Einige Orte sind per KTEL-Bus erreichbar – Akrotiri, Kamari und Perissa werden alle von Fira angefahren. Für Ziele wie Kap Columbo und Vlychada ist jedoch ein Mietwagen oder Moped deutlich praktischer, während Emporio und Megalochori zwar auch von KTEL-Bussen bedient werden, aber seltener als die Hauptstrandorte. Taxis sind eine Option, summieren sich aber schnell, wenn mehrere Ziele an einem Tag anstehen.

Lohnt sich ein Tagesausflug nach Thirasia von Santorini?

Ja, vor allem wenn du mehr als zwei oder drei Tage auf Santorini verbringst. Der Kontrast ist sofort spürbar: Thirasia hat ein paar Tavernen, wenig Touristeninfrastruktur und Caldera-Aussichten, die sich verdient anfühlen statt inszeniert. Fährverbindungen gibt es von Ammoudi Bay und Firas Altem Hafen, am häufigsten im Sommer.

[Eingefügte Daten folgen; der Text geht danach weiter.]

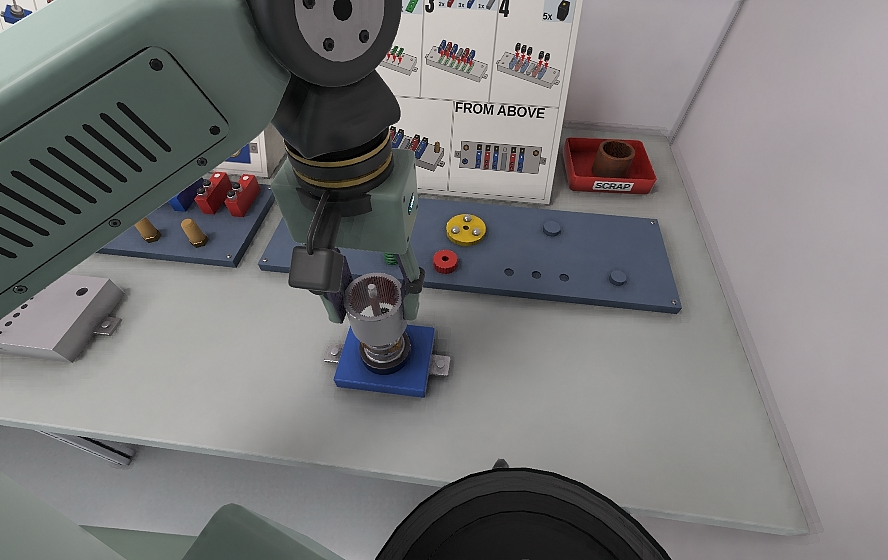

Wann ist die beste Zeit, Santorinis ruhigere Seiten zu besuchen?

Für Strände und Outdoor-Ziele bieten April bis Juni sowie September bis Oktober gutes Wetter bei merklich weniger Betrieb als im Juli und August. Bei mittelalterlichen Dörfern und Museen ist selbst die Hochsaison entspannt, da die Besucherzahl dort im Vergleich zu den Caldera-Dörfern gering ist.

Lohnen sich Santorinis Ausgrabungsstätten auch für Nicht-Geschichtsinteressierte?

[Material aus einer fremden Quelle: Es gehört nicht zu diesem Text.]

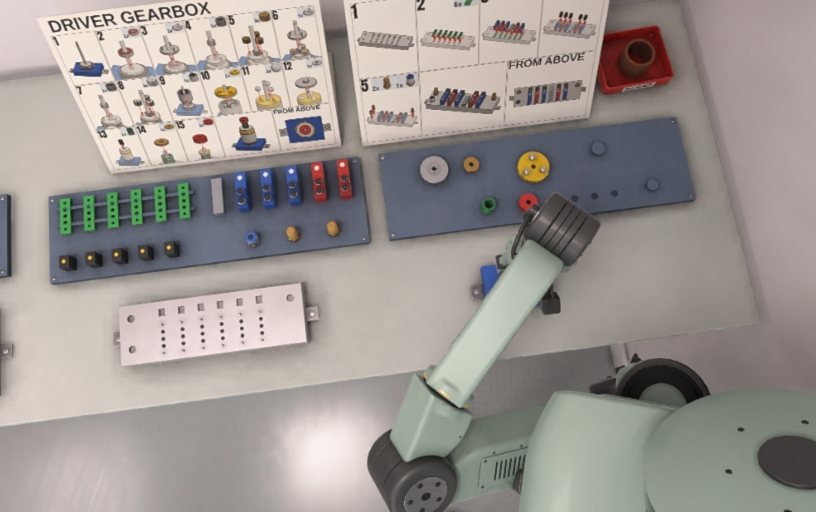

Die Ausgrabungsstätte Akrotiri und das Museum für prähistorisches Thera sind auch ohne Fachkenntnisse beeindruckend – das Ausmaß der erhaltenen bronzezeitlichen Stadt und die Qualität der minoischen Fresken sprechen für sich. Das antike Thera lohnt sich eher für alle, die gerne wandern; die Ruinen erfordern etwas Vorstellungskraft, aber die Lage auf dem Bergrücken und die Aussichten sind in jedem Fall spektakulär.